Rachel Ray’s Spaghetti and Meatballs

(from rosie’s recipe box)

Double for leftovers

Source: Rachel Ray Food Network

Serves 5 people

Categories: Pasta, sauces

Ingredients

  • 1 pound spaghetti
  • Meatballs:
  • 1 1/4 pounds ground sirloin/meat loaf mix
  • 2 teaspoons Worcestershire sauce
  • 1 egg, beaten
  • 1/2 cup Italian bread crumbs
  • 1/4 cup grated Parmesan
  • 2 cloves garlic
  • A few dashes of salt
  • Sauce:
  • 2 tablespoons extra-virgin olive oil, 2 turns of the pan
  • 1/4 teaspoon crushed red pepper flakes
  • 4 cloves garlic, crushed or chopped
  • a few dashes onion powder
  • 1 cup beef stock
  • 1 (28-ounce) can crushed tomatoes
  • 1 6 oz. can tomato paste
  • 1/2 T sugar
  • a few sprinkles oregano
  • 10 leaves fresh basil leaves, torn or thinly sliced

Directions

  1. Preheat oven to 425 degrees F.

  2. Place a large pot of water on to boil for spaghetti. When it boils, add salt and pasta and cook to al dente.

  3. Mix beef and Worcestershire, egg, bread crumbs, cheese, garlic, salt and pepper. Roll meat into 1 1/2 inch medium-sized meatballs and place on nonstick cookie sheet or a cookie sheet greased with extra-virgin olive oil. Bake balls 10 to 12 minutes, until no longer pink- longer if doubling recipe.

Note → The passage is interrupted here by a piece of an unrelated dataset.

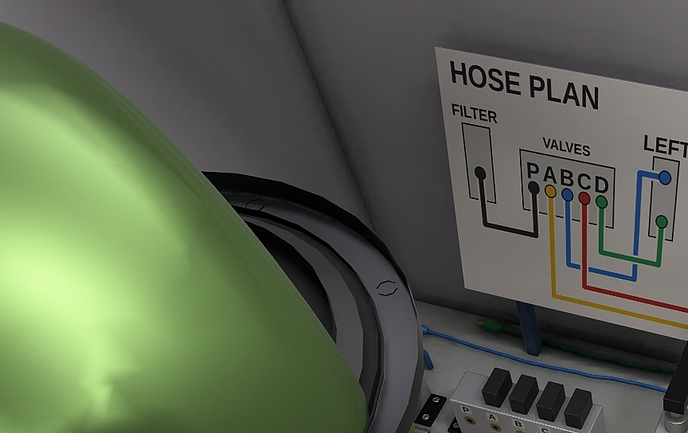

  4. Heat a deep skillet or medium pot over moderate heat. Add oil, crushed pepper, garlic and onion. Saute a few minutes, until onion bits are soft. Add beef stock, crushed tomatoes, sugar, paste,and herbs. Bring to a simmer and cook for about 10 minutes. Add basil then meatballs, heat for a few more minutes.